FAQs About Bathing your Hamster
Like cats, hamsters clean their coats by licking their paws and grooming their fur. They typically do this more than once a day.
If you’re unable to remove certain substances by brushing or trimming your hamster’s fur or using a sand bath, you may resort to using water. However, it’s dangerous and could cause him to catch a cold.
Thus, you’re advised not to use water unless absolutely necessary.
The frequency of changing your hamster’s sand bath depends on how often he uses it and this may differ depending on his breed.

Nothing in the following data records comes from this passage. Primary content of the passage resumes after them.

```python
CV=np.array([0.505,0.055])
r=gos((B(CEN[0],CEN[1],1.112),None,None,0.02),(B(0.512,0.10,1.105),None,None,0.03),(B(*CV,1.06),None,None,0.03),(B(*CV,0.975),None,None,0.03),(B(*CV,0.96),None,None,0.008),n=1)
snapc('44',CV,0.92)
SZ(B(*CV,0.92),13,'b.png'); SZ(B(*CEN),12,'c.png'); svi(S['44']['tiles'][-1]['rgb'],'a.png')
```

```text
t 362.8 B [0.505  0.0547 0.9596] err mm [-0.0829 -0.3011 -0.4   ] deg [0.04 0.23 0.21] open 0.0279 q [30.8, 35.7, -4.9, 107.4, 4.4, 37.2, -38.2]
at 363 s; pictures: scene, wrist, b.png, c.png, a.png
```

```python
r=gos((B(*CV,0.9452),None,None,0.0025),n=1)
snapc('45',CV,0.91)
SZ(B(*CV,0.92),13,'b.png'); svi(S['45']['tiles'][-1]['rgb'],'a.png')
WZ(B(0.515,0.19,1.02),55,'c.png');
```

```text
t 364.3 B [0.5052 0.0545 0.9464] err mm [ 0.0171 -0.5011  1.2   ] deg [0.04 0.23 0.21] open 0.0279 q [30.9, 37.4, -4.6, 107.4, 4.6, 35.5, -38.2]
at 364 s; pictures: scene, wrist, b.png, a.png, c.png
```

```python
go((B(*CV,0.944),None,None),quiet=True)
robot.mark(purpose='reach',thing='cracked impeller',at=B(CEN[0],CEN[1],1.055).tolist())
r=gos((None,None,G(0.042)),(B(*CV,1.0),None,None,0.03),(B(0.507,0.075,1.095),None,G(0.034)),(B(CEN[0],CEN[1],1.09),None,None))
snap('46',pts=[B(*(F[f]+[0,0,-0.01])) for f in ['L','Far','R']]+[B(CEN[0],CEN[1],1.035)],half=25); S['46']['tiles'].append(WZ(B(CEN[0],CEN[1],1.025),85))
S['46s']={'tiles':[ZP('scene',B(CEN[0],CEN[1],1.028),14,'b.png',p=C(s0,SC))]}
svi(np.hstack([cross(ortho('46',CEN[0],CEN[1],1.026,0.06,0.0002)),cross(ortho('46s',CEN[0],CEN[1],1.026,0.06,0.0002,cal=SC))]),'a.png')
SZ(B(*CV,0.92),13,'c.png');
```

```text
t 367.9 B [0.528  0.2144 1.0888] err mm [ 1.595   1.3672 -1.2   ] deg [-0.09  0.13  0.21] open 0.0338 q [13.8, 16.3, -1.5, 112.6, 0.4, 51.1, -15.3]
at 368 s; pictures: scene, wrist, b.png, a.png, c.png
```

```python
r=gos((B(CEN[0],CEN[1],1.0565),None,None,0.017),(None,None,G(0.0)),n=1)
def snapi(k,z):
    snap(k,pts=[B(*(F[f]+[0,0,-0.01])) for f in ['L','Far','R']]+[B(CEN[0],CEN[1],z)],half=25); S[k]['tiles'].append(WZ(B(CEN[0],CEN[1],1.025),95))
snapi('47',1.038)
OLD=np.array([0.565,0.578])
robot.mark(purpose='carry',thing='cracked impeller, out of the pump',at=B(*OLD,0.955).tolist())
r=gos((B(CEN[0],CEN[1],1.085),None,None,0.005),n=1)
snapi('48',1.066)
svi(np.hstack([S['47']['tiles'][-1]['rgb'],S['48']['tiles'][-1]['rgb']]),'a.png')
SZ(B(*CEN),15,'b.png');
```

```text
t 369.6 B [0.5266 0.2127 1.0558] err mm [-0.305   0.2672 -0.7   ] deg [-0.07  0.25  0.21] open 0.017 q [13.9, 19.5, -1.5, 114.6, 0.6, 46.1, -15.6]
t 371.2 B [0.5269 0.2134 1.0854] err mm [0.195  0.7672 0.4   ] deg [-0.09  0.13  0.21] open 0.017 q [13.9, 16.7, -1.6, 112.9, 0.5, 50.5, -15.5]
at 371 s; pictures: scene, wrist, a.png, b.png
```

In general, this is the frequency of changing sand baths according to your hamster’s breed:
- Dwarf hamsters: Every 1 - 2 weeks
- Syrian hamsters: Every 3 weeks or when cleaning the cage
- Other breeds: Every week
Additionally, if you see wet clumps in the sand, you should also remove them.
Bathing Your Hamster Safely
As a pet parent, it’s always best to opt for the safest option. Thus, when it comes to cleaning your hamster, you’re recommended to avoid using water unless absolutely necessary.
When in doubt, contact your vet for advice on the best course of action!